Para Ile Akraba Kitabд±nд± Apr 2026

White challenges the notion that traditional family life and modern capitalism are separate spheres. She demonstrates that in the gecekondus, production is organized along kinship lines. A mother might employ her daughter or neighbor, framing the exploitative labor conditions as "helping out" or "dayanışma" (solidarity). 2. The Role of Women as "Disposable" Labor

Draft Paper: The Intersection of Kinship and Capital in Urban Turkey: A Review of "Para İle Akraba" I. Executive Summary / Abstract

The research relies on interviews and observation in Istanbul neighborhoods. Para Ile Akraba KitabД±nД±

Contrary to the perception that industrial work is confined to factories, Para İle Akraba shows that the domestic home in urban Istanbul is an active site of capitalist production. 4. Gendered Power Structures (Ataerkillik)
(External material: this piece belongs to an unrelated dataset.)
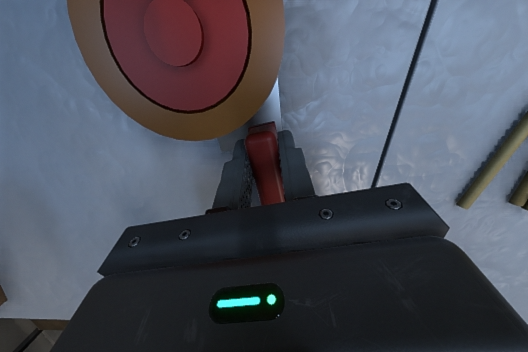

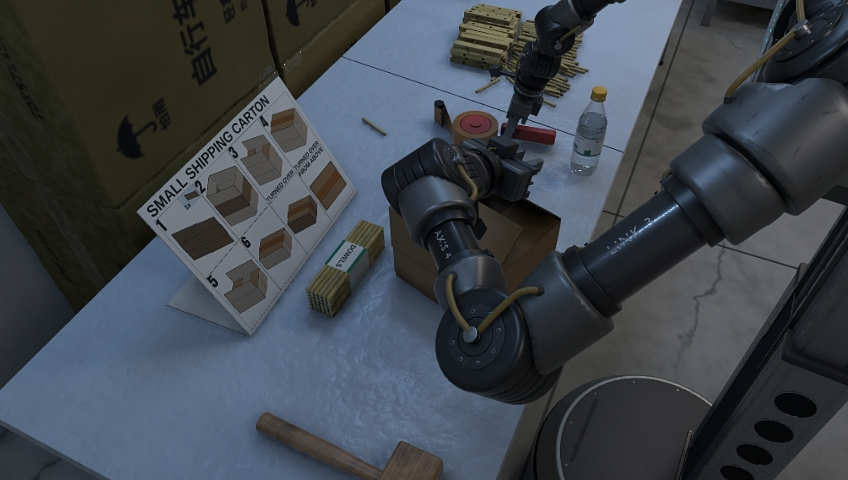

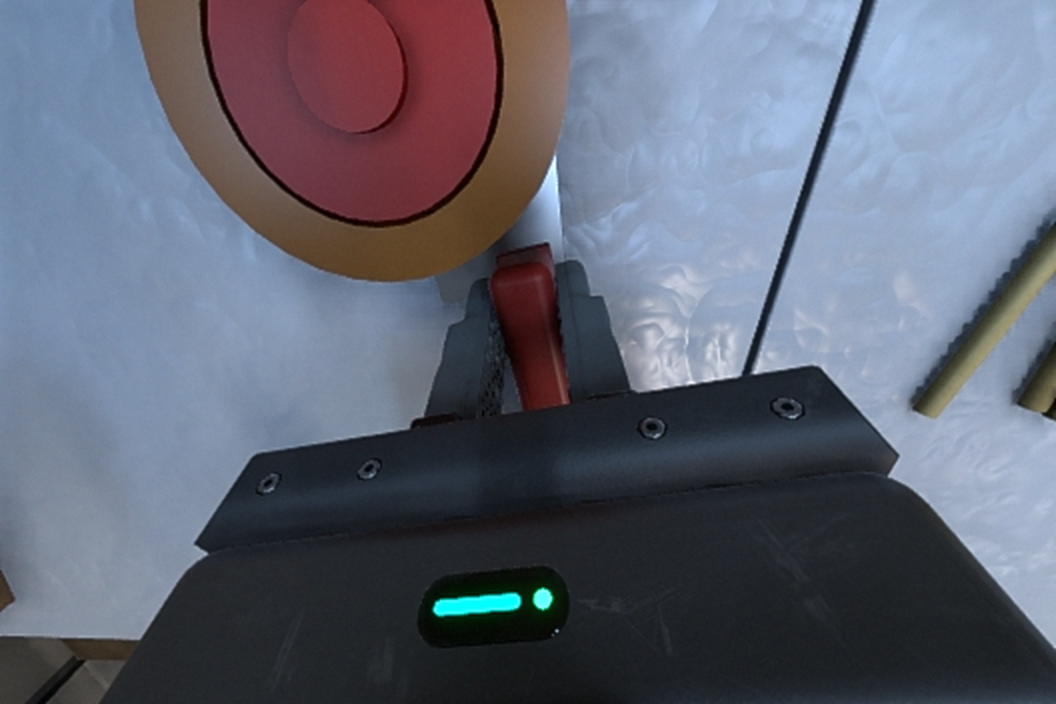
Para İle Akraba (2015) by Jenny B. White is a seminal anthropological ethnography that explores the "informal" labor of women in Istanbul’s gecekondu (squatter) neighborhoods. White argues that small-scale, home-based production is not a survival mechanism separate from capitalism but rather a crucial component of global capitalist relations. By utilizing kinship ties to organize labor, the "exploited" role of women is masked by traditional "social" roles (daughter, wife, mother). II. Introduction White challenges the notion that traditional family life

Focuses on the complex relationships between neighbors, relatives, and intermediate labor brokers. V. Conclusion and Impact

The late 20th/early 21st-century rise of small-scale manufacturing (garment, textile, etc.) in third-world countries and its integration into global production. III. Key Themes and Arguments 1. The Blurring of "Kinship" and "Capital" Contrary to the perception that industrial work is

Jenny B. White, Para İle Akraba , Istanbul: İletişim Yayınları.